Ревность тоже усиливала жажду возмездия.
Мы видели мускулистую массивность эмпи. Их неуязвленность невзгодами, которые так хорошо были знакомы нам. Их готовность защищать немцев от нас. Союзническое равнодушие. И не ценили, что нас как бы попросту разводят с немцами. Ведь нам не было сделано никакого внушения.
Когда хлеб подходил к концу, кто-то сказал, что на опушке леса видел оленей. И лес, и олени (если эти звери — олени) были помещичьей собственностью. Помещичий дом был на той же поляне, где мы залегли с винтовкой.
Лес был небольшой рощей, а поляна примыкала к шоссейной дороге, так что все наши охотничьи приготовления были сразу замечены.
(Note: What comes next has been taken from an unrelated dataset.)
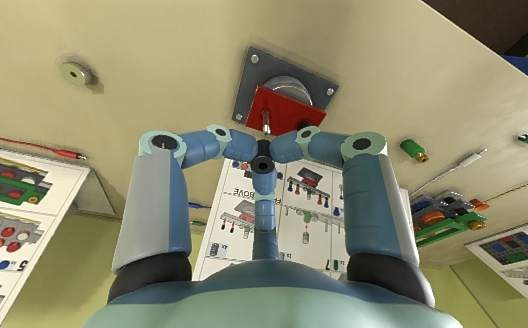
Пальбу мы открыли, когда убедились, что два желтых пятна, действительно появившихся на опушке, больше не приближаются к нам. Стрелял Петрович, настроивший прицельную рамку на довольно большое расстояние.
Когда пристально следишь за целью, улавливаешь и движение пули. Оказывается, глаз способен проследить и за таким движением. Особенно если расстояние велико.